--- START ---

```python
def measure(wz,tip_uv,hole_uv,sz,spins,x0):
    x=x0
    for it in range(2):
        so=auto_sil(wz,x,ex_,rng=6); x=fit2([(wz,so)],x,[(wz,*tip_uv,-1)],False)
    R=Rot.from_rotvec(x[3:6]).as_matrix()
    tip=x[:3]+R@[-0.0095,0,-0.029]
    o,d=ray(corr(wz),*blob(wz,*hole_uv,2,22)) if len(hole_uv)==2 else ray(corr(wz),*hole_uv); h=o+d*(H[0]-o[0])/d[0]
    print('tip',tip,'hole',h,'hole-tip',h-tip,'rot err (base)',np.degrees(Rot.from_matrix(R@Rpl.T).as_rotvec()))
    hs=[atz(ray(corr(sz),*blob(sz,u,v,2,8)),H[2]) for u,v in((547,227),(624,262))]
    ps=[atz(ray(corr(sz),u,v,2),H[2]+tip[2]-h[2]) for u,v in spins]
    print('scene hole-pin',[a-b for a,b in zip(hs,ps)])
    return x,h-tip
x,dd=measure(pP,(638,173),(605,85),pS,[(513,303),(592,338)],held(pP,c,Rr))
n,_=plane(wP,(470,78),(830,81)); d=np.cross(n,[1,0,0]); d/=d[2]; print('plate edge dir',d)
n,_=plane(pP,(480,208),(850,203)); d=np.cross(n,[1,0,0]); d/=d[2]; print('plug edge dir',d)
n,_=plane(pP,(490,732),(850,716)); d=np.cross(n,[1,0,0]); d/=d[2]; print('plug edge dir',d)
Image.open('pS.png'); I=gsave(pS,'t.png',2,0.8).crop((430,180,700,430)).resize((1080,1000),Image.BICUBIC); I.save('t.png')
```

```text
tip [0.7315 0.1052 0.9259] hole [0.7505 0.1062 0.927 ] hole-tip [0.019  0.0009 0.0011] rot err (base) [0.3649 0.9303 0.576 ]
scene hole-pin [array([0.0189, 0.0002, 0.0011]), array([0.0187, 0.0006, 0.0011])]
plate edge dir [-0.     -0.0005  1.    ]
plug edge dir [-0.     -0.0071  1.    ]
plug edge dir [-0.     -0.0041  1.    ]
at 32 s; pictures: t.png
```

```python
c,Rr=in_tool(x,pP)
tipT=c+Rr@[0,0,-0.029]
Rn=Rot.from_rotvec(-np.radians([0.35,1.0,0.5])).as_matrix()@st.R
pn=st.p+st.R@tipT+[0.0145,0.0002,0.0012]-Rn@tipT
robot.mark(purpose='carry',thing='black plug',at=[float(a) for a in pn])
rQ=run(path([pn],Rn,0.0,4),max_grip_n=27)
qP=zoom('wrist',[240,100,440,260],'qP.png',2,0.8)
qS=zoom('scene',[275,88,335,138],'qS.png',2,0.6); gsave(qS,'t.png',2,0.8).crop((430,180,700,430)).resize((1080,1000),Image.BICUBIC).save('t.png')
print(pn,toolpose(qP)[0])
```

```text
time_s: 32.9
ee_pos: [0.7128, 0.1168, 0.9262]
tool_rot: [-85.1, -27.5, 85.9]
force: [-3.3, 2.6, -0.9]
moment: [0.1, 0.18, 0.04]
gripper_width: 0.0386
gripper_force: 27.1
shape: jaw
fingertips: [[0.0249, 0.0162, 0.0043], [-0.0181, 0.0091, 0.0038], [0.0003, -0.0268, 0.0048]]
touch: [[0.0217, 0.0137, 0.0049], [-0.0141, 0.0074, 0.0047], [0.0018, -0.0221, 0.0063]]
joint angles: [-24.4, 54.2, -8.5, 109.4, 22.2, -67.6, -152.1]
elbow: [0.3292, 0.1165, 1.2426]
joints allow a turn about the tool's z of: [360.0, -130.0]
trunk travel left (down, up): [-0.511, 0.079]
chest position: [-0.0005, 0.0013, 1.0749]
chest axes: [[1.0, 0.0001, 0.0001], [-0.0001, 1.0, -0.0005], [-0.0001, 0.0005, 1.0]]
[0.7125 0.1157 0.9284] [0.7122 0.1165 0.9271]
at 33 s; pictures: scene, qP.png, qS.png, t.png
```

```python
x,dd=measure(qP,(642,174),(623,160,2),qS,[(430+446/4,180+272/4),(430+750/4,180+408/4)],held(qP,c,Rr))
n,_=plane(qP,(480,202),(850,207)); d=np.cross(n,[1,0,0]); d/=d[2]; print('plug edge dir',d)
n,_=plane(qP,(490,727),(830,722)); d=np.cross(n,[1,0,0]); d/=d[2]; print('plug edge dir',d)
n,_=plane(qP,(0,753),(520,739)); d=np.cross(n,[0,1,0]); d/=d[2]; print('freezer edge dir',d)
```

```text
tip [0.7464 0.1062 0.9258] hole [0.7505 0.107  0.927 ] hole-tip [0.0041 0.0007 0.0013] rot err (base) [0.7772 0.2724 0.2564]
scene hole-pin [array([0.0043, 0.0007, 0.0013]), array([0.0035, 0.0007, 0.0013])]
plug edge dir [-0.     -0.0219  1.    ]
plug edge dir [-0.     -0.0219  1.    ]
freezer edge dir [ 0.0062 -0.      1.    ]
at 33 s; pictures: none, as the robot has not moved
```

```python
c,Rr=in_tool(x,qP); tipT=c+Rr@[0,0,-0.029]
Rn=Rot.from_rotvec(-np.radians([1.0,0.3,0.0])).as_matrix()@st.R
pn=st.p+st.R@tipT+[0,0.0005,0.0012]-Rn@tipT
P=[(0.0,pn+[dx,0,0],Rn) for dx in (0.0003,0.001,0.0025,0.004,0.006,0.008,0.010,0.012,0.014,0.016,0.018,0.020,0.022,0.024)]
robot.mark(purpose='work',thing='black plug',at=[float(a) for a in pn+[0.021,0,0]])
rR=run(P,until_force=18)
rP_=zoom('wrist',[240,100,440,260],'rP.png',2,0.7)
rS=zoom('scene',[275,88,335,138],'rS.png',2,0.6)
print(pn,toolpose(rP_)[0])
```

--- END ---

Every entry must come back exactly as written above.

```python
def measure(wz,tip_uv,hole_uv,sz,spins,x0):
    x=x0
    for it in range(2):
        so=auto_sil(wz,x,ex_,rng=6); x=fit2([(wz,so)],x,[(wz,*tip_uv,-1)],False)
    R=Rot.from_rotvec(x[3:6]).as_matrix()
    tip=x[:3]+R@[-0.0095,0,-0.029]
    o,d=ray(corr(wz),*blob(wz,*hole_uv,2,22)) if len(hole_uv)==2 else ray(corr(wz),*hole_uv); h=o+d*(H[0]-o[0])/d[0]
    print('tip',tip,'hole',h,'hole-tip',h-tip,'rot err (base)',np.degrees(Rot.from_matrix(R@Rpl.T).as_rotvec()))
    hs=[atz(ray(corr(sz),*blob(sz,u,v,2,8)),H[2]) for u,v in((547,227),(624,262))]
    ps=[atz(ray(corr(sz),u,v,2),H[2]+tip[2]-h[2]) for u,v in spins]
    print('scene hole-pin',[a-b for a,b in zip(hs,ps)])
    return x,h-tip
x,dd=measure(pP,(638,173),(605,85),pS,[(513,303),(592,338)],held(pP,c,Rr))
n,_=plane(wP,(470,78),(830,81)); d=np.cross(n,[1,0,0]); d/=d[2]; print('plate edge dir',d)
n,_=plane(pP,(480,208),(850,203)); d=np.cross(n,[1,0,0]); d/=d[2]; print('plug edge dir',d)
n,_=plane(pP,(490,732),(850,716)); d=np.cross(n,[1,0,0]); d/=d[2]; print('plug edge dir',d)
Image.open('pS.png'); I=gsave(pS,'t.png',2,0.8).crop((430,180,700,430)).resize((1080,1000),Image.BICUBIC); I.save('t.png')
```

```text
tip [0.7315 0.1052 0.9259] hole [0.7505 0.1062 0.927 ] hole-tip [0.019  0.0009 0.0011] rot err (base) [0.3649 0.9303 0.576 ]
scene hole-pin [array([0.0189, 0.0002, 0.0011]), array([0.0187, 0.0006, 0.0011])]
plate edge dir [-0.     -0.0005  1.    ]
plug edge dir [-0.     -0.0071  1.    ]
plug edge dir [-0.     -0.0041  1.    ]
at 32 s; pictures: t.png
```

```python
c,Rr=in_tool(x,pP)
tipT=c+Rr@[0,0,-0.029]
Rn=Rot.from_rotvec(-np.radians([0.35,1.0,0.5])).as_matrix()@st.R
pn=st.p+st.R@tipT+[0.0145,0.0002,0.0012]-Rn@tipT
robot.mark(purpose='carry',thing='black plug',at=[float(a) for a in pn])
rQ=run(path([pn],Rn,0.0,4),max_grip_n=27)
qP=zoom('wrist',[240,100,440,260],'qP.png',2,0.8)
qS=zoom('scene',[275,88,335,138],'qS.png',2,0.6); gsave(qS,'t.png',2,0.8).crop((430,180,700,430)).resize((1080,1000),Image.BICUBIC).save('t.png')
print(pn,toolpose(qP)[0])
```

```text
time_s: 32.9
ee_pos: [0.7128, 0.1168, 0.9262]
tool_rot: [-85.1, -27.5, 85.9]
force: [-3.3, 2.6, -0.9]
moment: [0.1, 0.18, 0.04]
gripper_width: 0.0386
gripper_force: 27.1
shape: jaw
fingertips: [[0.0249, 0.0162, 0.0043], [-0.0181, 0.0091, 0.0038], [0.0003, -0.0268, 0.0048]]
touch: [[0.0217, 0.0137, 0.0049], [-0.0141, 0.0074, 0.0047], [0.0018, -0.0221, 0.0063]]
joint angles: [-24.4, 54.2, -8.5, 109.4, 22.2, -67.6, -152.1]
elbow: [0.3292, 0.1165, 1.2426]
joints allow a turn about the tool's z of: [360.0, -130.0]
trunk travel left (down, up): [-0.511, 0.079]
chest position: [-0.0005, 0.0013, 1.0749]
chest axes: [[1.0, 0.0001, 0.0001], [-0.0001, 1.0, -0.0005], [-0.0001, 0.0005, 1.0]]
[0.7125 0.1157 0.9284] [0.7122 0.1165 0.9271]
at 33 s; pictures: scene, qP.png, qS.png, t.png
```

```python
x,dd=measure(qP,(642,174),(623,160,2),qS,[(430+446/4,180+272/4),(430+750/4,180+408/4)],held(qP,c,Rr))
n,_=plane(qP,(480,202),(850,207)); d=np.cross(n,[1,0,0]); d/=d[2]; print('plug edge dir',d)
n,_=plane(qP,(490,727),(830,722)); d=np.cross(n,[1,0,0]); d/=d[2]; print('plug edge dir',d)
n,_=plane(qP,(0,753),(520,739)); d=np.cross(n,[0,1,0]); d/=d[2]; print('freezer edge dir',d)
```

```text
tip [0.7464 0.1062 0.9258] hole [0.7505 0.107  0.927 ] hole-tip [0.0041 0.0007 0.0013] rot err (base) [0.7772 0.2724 0.2564]
scene hole-pin [array([0.0043, 0.0007, 0.0013]), array([0.0035, 0.0007, 0.0013])]
plug edge dir [-0.     -0.0219  1.    ]
plug edge dir [-0.     -0.0219  1.    ]
freezer edge dir [ 0.0062 -0.      1.    ]
at 33 s; pictures: none, as the robot has not moved
```

```python
c,Rr=in_tool(x,qP); tipT=c+Rr@[0,0,-0.029]
Rn=Rot.from_rotvec(-np.radians([1.0,0.3,0.0])).as_matrix()@st.R
pn=st.p+st.R@tipT+[0,0.0005,0.0012]-Rn@tipT
P=[(0.0,pn+[dx,0,0],Rn) for dx in (0.0003,0.001,0.0025,0.004,0.006,0.008,0.010,0.012,0.014,0.016,0.018,0.020,0.022,0.024)]
robot.mark(purpose='work',thing='black plug',at=[float(a) for a in pn+[0.021,0,0]])
rR=run(P,until_force=18)
rP_=zoom('wrist',[240,100,440,260],'rP.png',2,0.7)
rS=zoom('scene',[275,88,335,138],'rS.png',2,0.6)
print(pn,toolpose(rP_)[0])
```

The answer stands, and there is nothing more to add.